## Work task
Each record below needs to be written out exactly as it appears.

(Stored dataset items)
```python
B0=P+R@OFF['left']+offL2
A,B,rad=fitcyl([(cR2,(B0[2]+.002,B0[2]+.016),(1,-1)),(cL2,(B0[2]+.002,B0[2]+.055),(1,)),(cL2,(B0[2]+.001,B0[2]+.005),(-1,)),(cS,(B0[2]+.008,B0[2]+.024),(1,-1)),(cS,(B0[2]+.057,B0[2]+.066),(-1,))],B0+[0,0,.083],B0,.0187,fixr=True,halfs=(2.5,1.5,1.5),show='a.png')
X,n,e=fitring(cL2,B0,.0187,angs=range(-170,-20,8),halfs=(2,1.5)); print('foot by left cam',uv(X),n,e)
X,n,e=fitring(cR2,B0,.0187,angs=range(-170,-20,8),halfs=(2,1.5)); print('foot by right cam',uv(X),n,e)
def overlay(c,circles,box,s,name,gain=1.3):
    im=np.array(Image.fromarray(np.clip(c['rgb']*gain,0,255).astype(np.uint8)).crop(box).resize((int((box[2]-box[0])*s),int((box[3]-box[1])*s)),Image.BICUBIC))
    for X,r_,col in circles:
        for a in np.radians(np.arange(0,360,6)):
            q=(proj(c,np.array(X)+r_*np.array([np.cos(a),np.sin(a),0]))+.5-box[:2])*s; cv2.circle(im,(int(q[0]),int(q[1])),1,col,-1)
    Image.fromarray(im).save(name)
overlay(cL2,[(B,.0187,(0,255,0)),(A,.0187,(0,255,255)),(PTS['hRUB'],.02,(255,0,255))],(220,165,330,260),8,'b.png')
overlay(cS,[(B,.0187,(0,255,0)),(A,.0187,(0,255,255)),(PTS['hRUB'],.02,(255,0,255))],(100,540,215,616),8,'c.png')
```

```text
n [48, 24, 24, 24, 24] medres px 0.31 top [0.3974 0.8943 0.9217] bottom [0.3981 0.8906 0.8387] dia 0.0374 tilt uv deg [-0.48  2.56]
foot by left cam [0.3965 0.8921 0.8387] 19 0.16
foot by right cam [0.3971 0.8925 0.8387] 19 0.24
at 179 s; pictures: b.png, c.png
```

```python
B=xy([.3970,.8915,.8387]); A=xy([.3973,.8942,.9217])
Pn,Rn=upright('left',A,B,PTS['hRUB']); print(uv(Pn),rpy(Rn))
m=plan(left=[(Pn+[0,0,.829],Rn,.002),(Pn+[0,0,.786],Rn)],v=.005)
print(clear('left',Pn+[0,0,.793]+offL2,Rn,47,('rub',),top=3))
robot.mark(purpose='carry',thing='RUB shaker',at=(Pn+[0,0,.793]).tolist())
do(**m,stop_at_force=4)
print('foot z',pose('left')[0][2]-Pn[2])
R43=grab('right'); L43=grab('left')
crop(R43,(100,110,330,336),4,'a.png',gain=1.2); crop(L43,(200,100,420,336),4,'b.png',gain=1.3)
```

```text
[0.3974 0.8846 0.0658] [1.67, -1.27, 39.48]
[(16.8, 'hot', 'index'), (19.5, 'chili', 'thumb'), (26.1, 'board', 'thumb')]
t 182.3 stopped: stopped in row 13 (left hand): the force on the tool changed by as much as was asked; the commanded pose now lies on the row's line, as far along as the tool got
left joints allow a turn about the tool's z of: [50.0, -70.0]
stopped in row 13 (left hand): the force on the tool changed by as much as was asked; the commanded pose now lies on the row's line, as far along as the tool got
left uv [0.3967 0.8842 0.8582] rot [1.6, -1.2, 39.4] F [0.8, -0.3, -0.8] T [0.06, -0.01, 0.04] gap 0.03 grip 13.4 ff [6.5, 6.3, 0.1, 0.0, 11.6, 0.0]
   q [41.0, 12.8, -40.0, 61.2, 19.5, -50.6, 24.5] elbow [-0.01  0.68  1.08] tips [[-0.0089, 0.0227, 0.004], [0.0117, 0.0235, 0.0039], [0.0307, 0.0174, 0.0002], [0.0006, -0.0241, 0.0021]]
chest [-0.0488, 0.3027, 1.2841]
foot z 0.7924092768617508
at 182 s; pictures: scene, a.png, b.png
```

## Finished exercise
```python
B0=P+R@OFF['left']+offL2
A,B,rad=fitcyl([(cR2,(B0[2]+.002,B0[2]+.016),(1,-1)),(cL2,(B0[2]+.002,B0[2]+.055),(1,)),(cL2,(B0[2]+.001,B0[2]+.005),(-1,)),(cS,(B0[2]+.008,B0[2]+.024),(1,-1)),(cS,(B0[2]+.057,B0[2]+.066),(-1,))],B0+[0,0,.083],B0,.0187,fixr=True,halfs=(2.5,1.5,1.5),show='a.png')
X,n,e=fitring(cL2,B0,.0187,angs=range(-170,-20,8),halfs=(2,1.5)); print('foot by left cam',uv(X),n,e)
X,n,e=fitring(cR2,B0,.0187,angs=range(-170,-20,8),halfs=(2,1.5)); print('foot by right cam',uv(X),n,e)
def overlay(c,circles,box,s,name,gain=1.3):
    im=np.array(Image.fromarray(np.clip(c['rgb']*gain,0,255).astype(np.uint8)).crop(box).resize((int((box[2]-box[0])*s),int((box[3]-box[1])*s)),Image.BICUBIC))
    for X,r_,col in circles:
        for a in np.radians(np.arange(0,360,6)):
            q=(proj(c,np.array(X)+r_*np.array([np.cos(a),np.sin(a),0]))+.5-box[:2])*s; cv2.circle(im,(int(q[0]),int(q[1])),1,col,-1)
    Image.fromarray(im).save(name)
overlay(cL2,[(B,.0187,(0,255,0)),(A,.0187,(0,255,255)),(PTS['hRUB'],.02,(255,0,255))],(220,165,330,260),8,'b.png')
overlay(cS,[(B,.0187,(0,255,0)),(A,.0187,(0,255,255)),(PTS['hRUB'],.02,(255,0,255))],(100,540,215,616),8,'c.png')
```

```text
n [48, 24, 24, 24, 24] medres px 0.31 top [0.3974 0.8943 0.9217] bottom [0.3981 0.8906 0.8387] dia 0.0374 tilt uv deg [-0.48  2.56]
foot by left cam [0.3965 0.8921 0.8387] 19 0.16
foot by right cam [0.3971 0.8925 0.8387] 19 0.24
at 179 s; pictures: b.png, c.png
```

```python
B=xy([.3970,.8915,.8387]); A=xy([.3973,.8942,.9217])
Pn,Rn=upright('left',A,B,PTS['hRUB']); print(uv(Pn),rpy(Rn))
m=plan(left=[(Pn+[0,0,.829],Rn,.002),(Pn+[0,0,.786],Rn)],v=.005)
print(clear('left',Pn+[0,0,.793]+offL2,Rn,47,('rub',),top=3))
robot.mark(purpose='carry',thing='RUB shaker',at=(Pn+[0,0,.793]).tolist())
do(**m,stop_at_force=4)
print('foot z',pose('left')[0][2]-Pn[2])
R43=grab('right'); L43=grab('left')
crop(R43,(100,110,330,336),4,'a.png',gain=1.2); crop(L43,(200,100,420,336),4,'b.png',gain=1.3)
```

```text
[0.3974 0.8846 0.0658] [1.67, -1.27, 39.48]
[(16.8, 'hot', 'index'), (19.5, 'chili', 'thumb'), (26.1, 'board', 'thumb')]
t 182.3 stopped: stopped in row 13 (left hand): the force on the tool changed by as much as was asked; the commanded pose now lies on the row's line, as far along as the tool got
left joints allow a turn about the tool's z of: [50.0, -70.0]
stopped in row 13 (left hand): the force on the tool changed by as much as was asked; the commanded pose now lies on the row's line, as far along as the tool got
left uv [0.3967 0.8842 0.8582] rot [1.6, -1.2, 39.4] F [0.8, -0.3, -0.8] T [0.06, -0.01, 0.04] gap 0.03 grip 13.4 ff [6.5, 6.3, 0.1, 0.0, 11.6, 0.0]
   q [41.0, 12.8, -40.0, 61.2, 19.5, -50.6, 24.5] elbow [-0.01  0.68  1.08] tips [[-0.0089, 0.0227, 0.004], [0.0117, 0.0235, 0.0039], [0.0307, 0.0174, 0.0002], [0.0006, -0.0241, 0.0021]]
chest [-0.0488, 0.3027, 1.2841]
foot z 0.7924092768617508
at 182 s; pictures: scene, a.png, b.png
```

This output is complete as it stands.